Given these examples, advancing personalized strategies for glioblastoma patients will be a formidable challenge for NYGC researchers, even with the help of Watson. "There are thousands of mutations in each tumor and each tumor is different from the next one," NYGC's Darnell said. "All glioblastomas are not the same."
Genomic analysis necessitates biological samples from patients, and particularly in advanced cancer patients, procuring tumor tissue can be challenging and involve invasive procedures. In the NYGC glioblastoma project, researchers will enroll patients for whom tumor DNA and blood samples are available. The study participants will already be receiving the standard of care for glioblastoma. So, the information from Watson will be provided to treating oncologists in the hopes that they can potentially improve upon that standard care. In the consent process for enrolling in the study, patients are made aware that no personalized treatment options may be available for them or that the treatments administered may not provide any benefit.

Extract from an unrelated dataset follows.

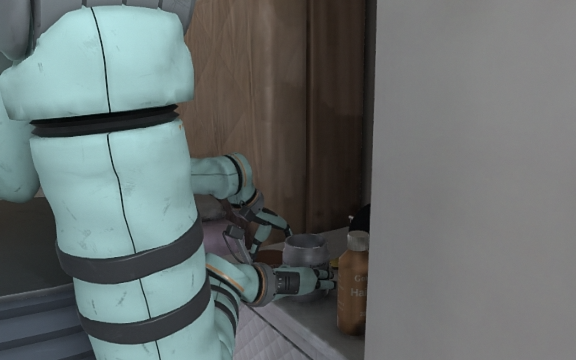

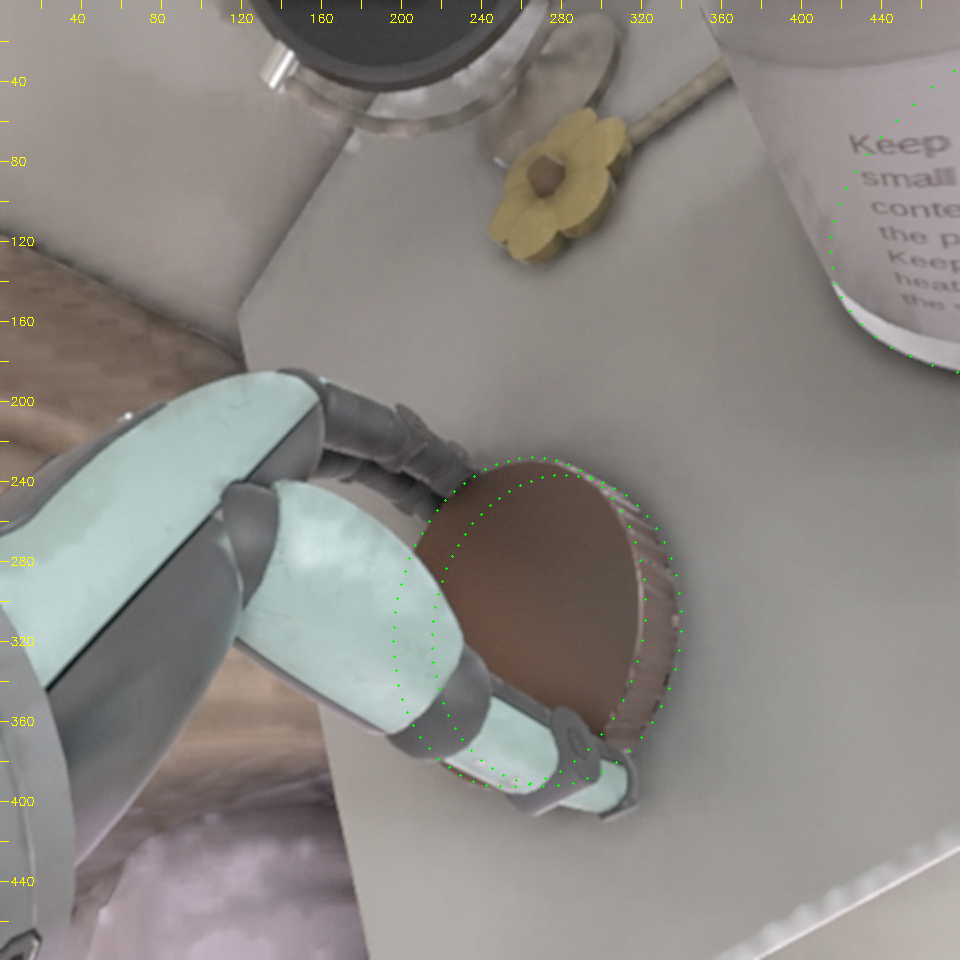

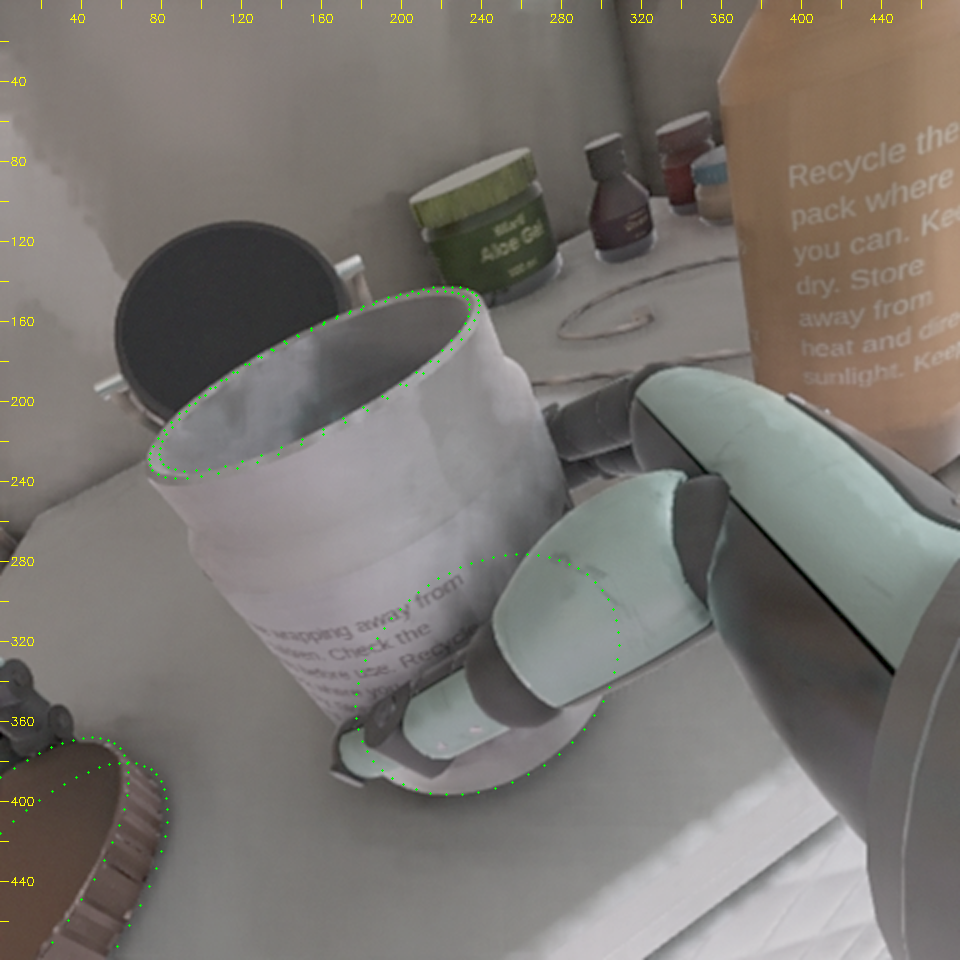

"If the tumor board decides that a drug in Phase III for some disease other than GBM is the best course of treatment, we will work with the pharmaceutical company and seek approval to use that drug for this case," Bloom said.
Betting on Watson
Russ Altman, director of the biomedical informatics program at Stanford University, has been working at his own institution to build expert computing systems to advance personalized medicine. While the majority of genomics research is occurring in cancer, it is still early days, he reflected, and papers like the one published by Andre et al. in Lancet Oncology demonstrate that.

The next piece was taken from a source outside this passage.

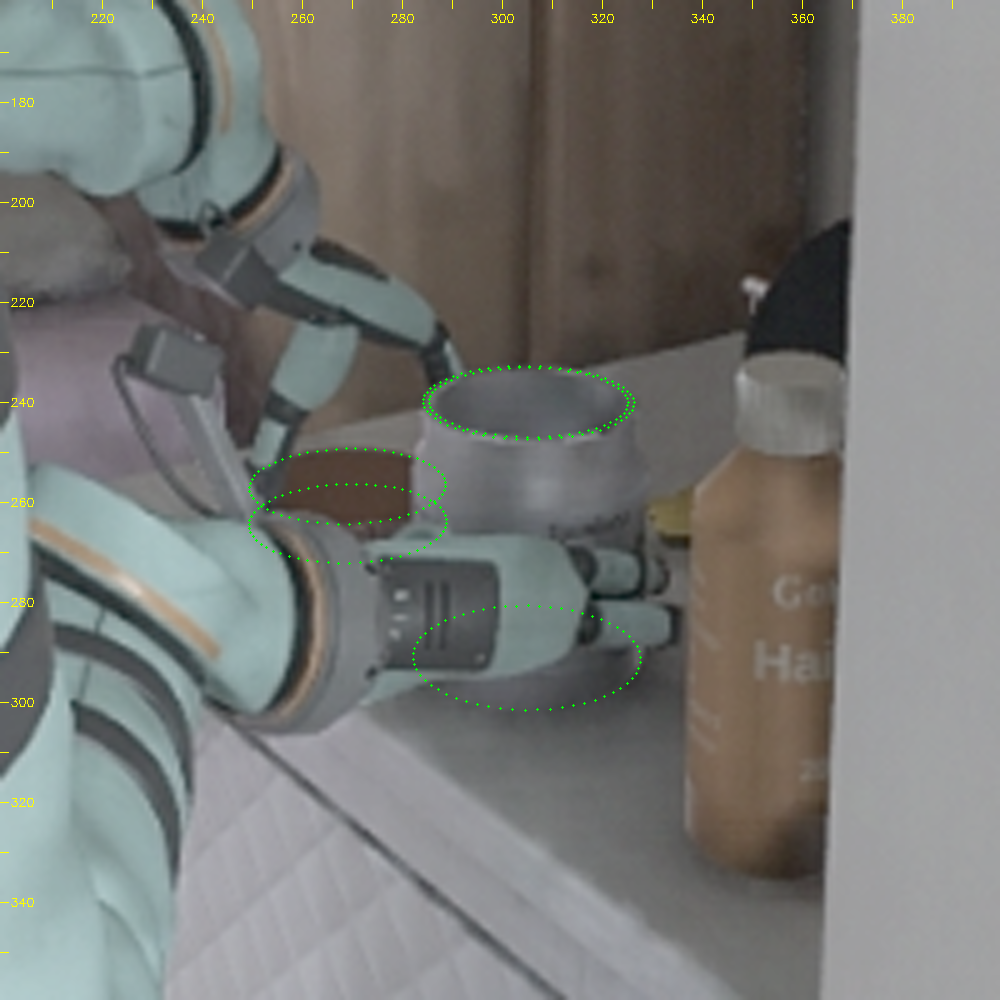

"But what keeps everyone going is that these few patients sometimes have amazing things learned from the genome that takes their treatments into entirely new directions," said Altman, who is one of the founders of Personalis, a company that performs whole-genome and exome sequencing and interprets the data for doctors looking to administer precision medicine to patients. "It is still rare, but if I had cancer I would want my genome in case I'm one of the rare ones."

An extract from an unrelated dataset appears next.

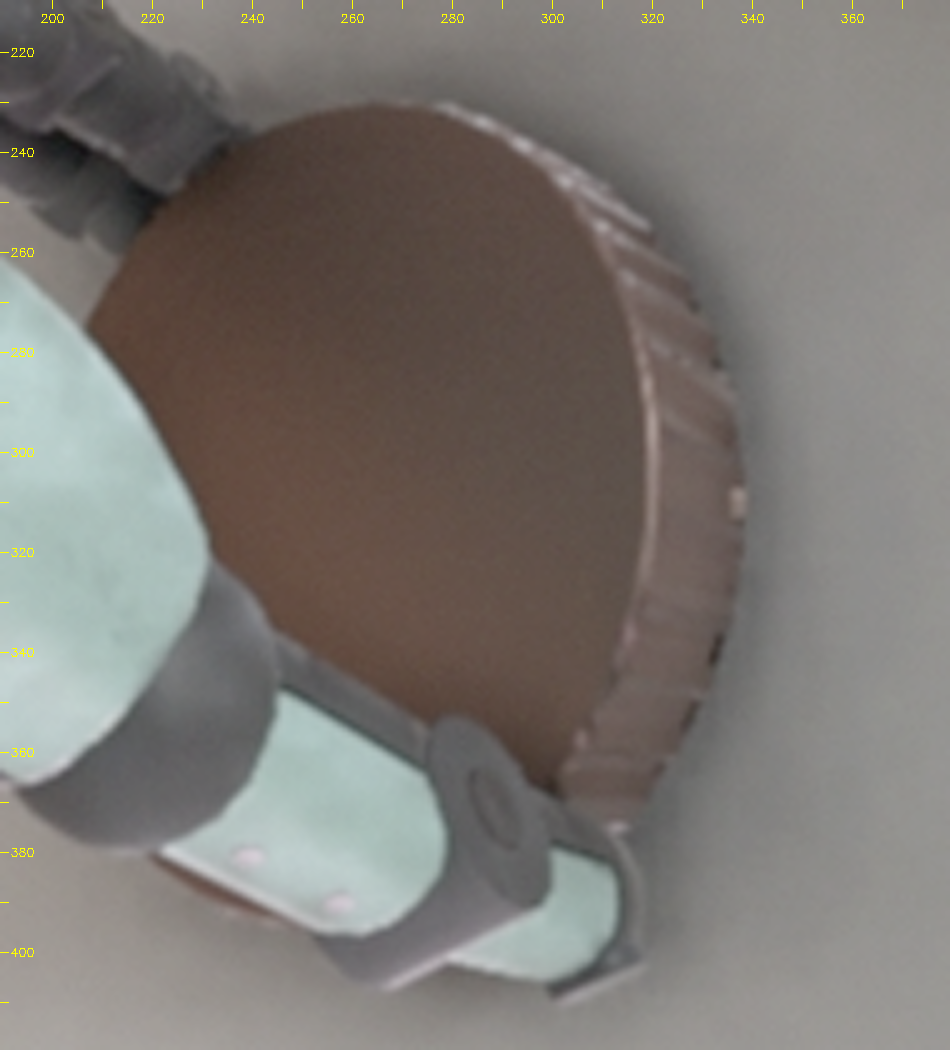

Given that it's still early days for figuring out how genomics data might be best used to inform healthcare, one of the major challenges for a system like Watson, according to Altman, is the limited availability of data sets that it can learn from. "It will be very difficult for these systems to do as well as [human] curators because the curators are mostly doing these things for the first time now, and so there are few 'training sets' for Watson to use, and not even a clear procedure for doing this kind of inference," he told PGx Reporter over e-mail. He said, however, that it is plausible that in a limited disease setting like glioblastoma or when given a specific set of markers to tackle, Watson may be able to come up with some good clues.
"I would never bet against the miracle of informatics and computing, and I certainly think Watson-type technology will be useful, but I would be surprised if it replaces human curation any time soon," he said.
IBM's Kelly is understandably more optimistic about Watson's potential role in advancing personalized care, but he acknowledged that using Watson in healthcare is a big bet. "Normally big bets in our terms take decades," he said. "But I think this one is going to occur very, very rapidly," he said.